I giovani cittadini dell’Arabia Saudita, dove il 60% della popolazione ha meno di 30 anni, vorrebbero vedere un cambiamento radicale verso un’economia più moderna e una politica estera più in linea con le loro ambizioni. Vorrebbero che Ryiad diventi un regno amico degli Stati Uniti, ma con maggiore autonomia, che benefici del ricco patrimonio di risorse petrolifere, ma che non faccia affidamento unicamente sui ricavi provenienti dall’oro nero.
Il primo test a cui devono rispondere i monarchi riguarda l’implementazione di una serie di misure di riforma, sul piano economico e della sicurezza. La guerra in Yemen non ha ispirato fiducia nelle capacità di strategia militare dei sauditi, mentre il crollo del greggio continua a mettere sotto pressione il governo, che sta pensando di imporre misure di austerity.
Il momento è quanto mai delicato. Per scongiurare una Primavera Araba intestina, l’Arabia Saudita ha un bisogno disperato di riformarsi e farlo in fretta. I cambiamenti sopracitati voluti dalla gente – maggiore rappresentanza del popolo, libertà di parola e lotta alla corruzione dell’élite reale – non fanno parte della visione del futuro che ha la monarchia.

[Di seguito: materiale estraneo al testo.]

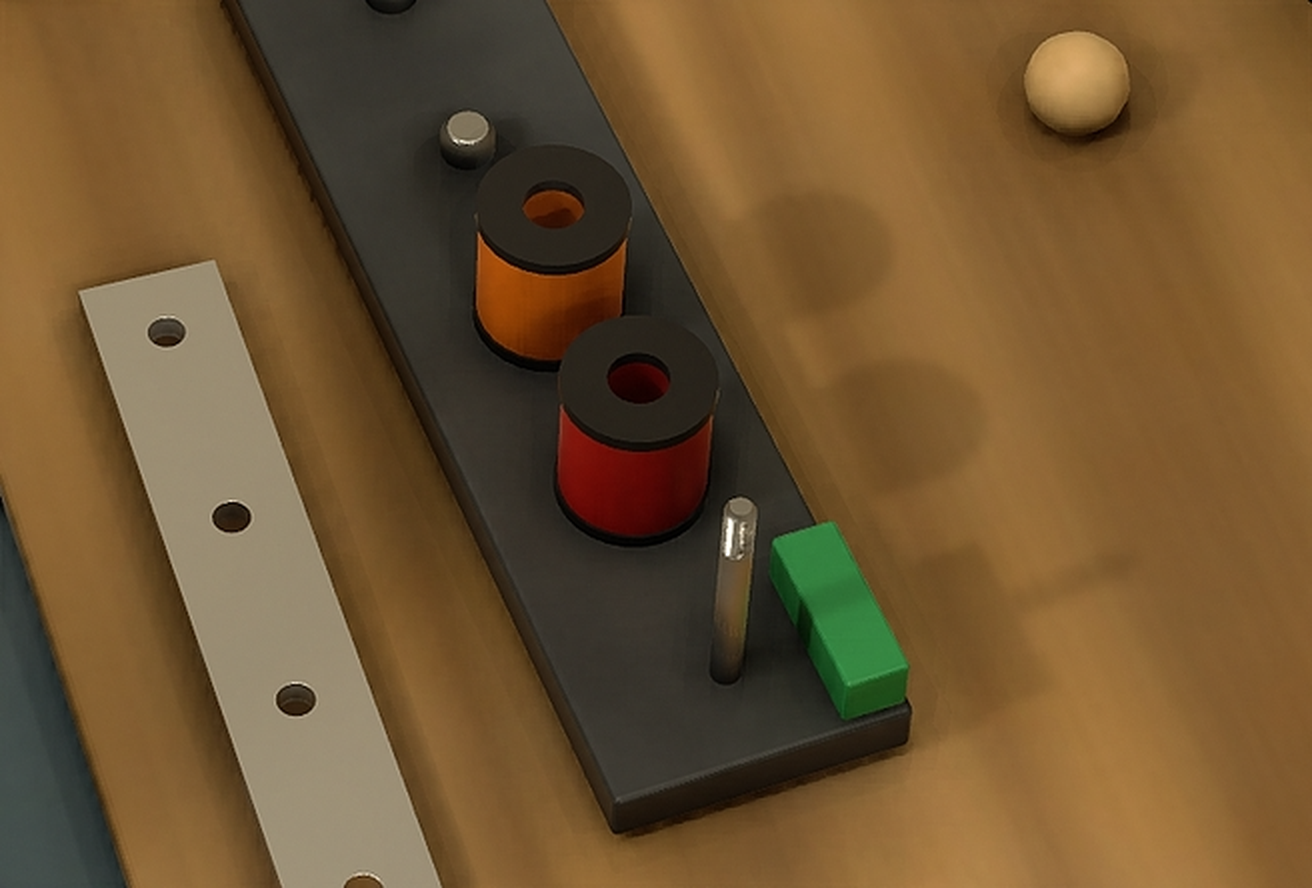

Dieci mesi dopo essere salito sul trono, King Salman bin Abdulaziz, 79 anni, ha il compito gravoso di gestire una nuova era per l’Arabia Saudita. Una popolazione molto giovane dove già regna il malcontento difficilmente accetterà di buon grado un round di misure di austerity. La situazione critica attuale potrebbe diventare incandescente.